I’ve taken up this new thing. I’m hiking. I’m just a novice mucking about on well-marked trails in state parks, but almost without any control, I keep going out there. (click the blog title for some pics.)
Today, I tried something different. I went on a Tuesday in October. It was eerily isolating and somewhat disturbing when the leaf cover on the trail was so thick that I actually lost the trail briefly. I sufficiently freaked myself out. But, I will go back.
Being on my own, calling my own shots without being accountable to anyone… whether real or imagined… is a new thing. And for some reason, I’m expressing my newfound freedom in the state parks. How auspicious that I should go today… it would have been my 7-year wedding anniversary.
There was a time when October 1st hit and I went over the edge. There was Halloween, my anniversary, the cool weather, the leaves, my mom and dads anniversary—and it was one of the busiest times at work! Not enough weekends or plans or hours for errands and tasks! I never felt like I was really enjoying this sacred month.

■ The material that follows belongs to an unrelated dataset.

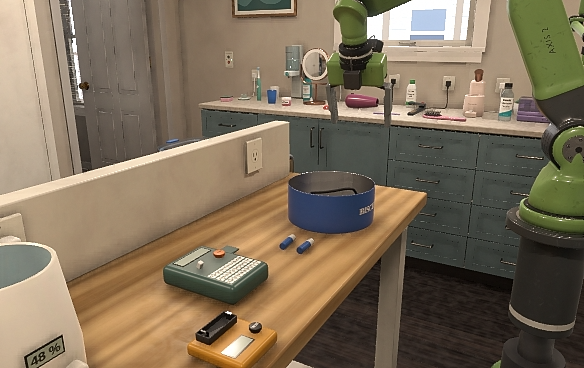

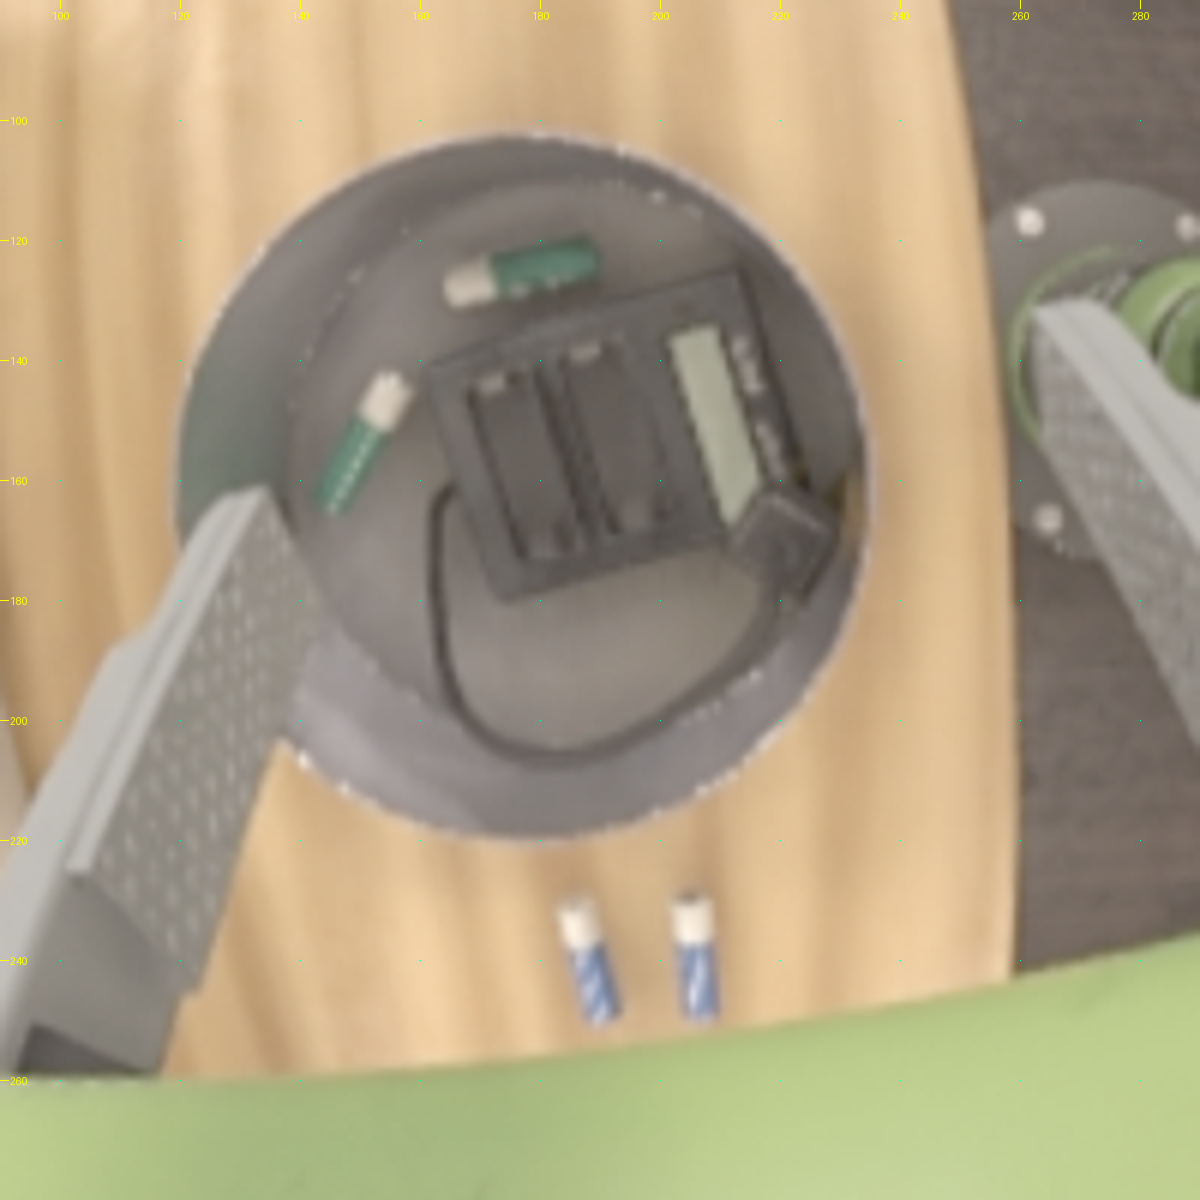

It is now more than halfway through October, and I have to admit that it has been the most action packed, exciting and delicious one so far. Not only have I done a laundry list of fun and fabulous things, but I’ve done them at my pace either alone or with people I care about and with no self constructed monkey on my back.

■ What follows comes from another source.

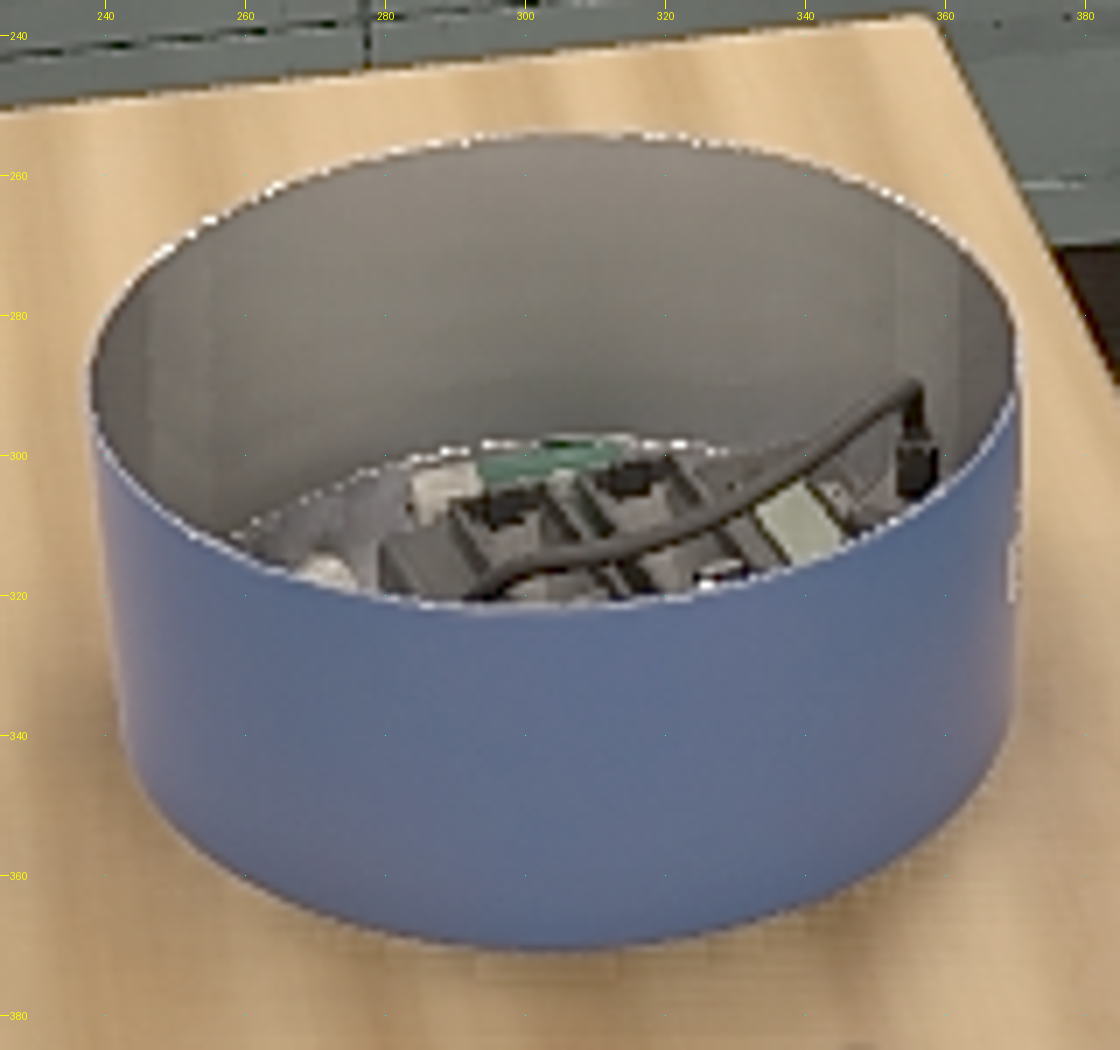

I don’t think that I’ve ever been this content—all the way to my bones. Sure, there is this and that I should be doing, sleeping more for one. I have problems, not so small, nagging at me. But, the end total is serenity. I’ve never been so in the present, so relaxed, so clear.
Even when I went into a panic this morning, when I realized that I was utterly alone on the trail, it wasn’t a panic that maintained control. The noise that rose up in my brain quickly subsided and I heard the blue jays and the titmouse.
That was when I knew that it was all going to be okay.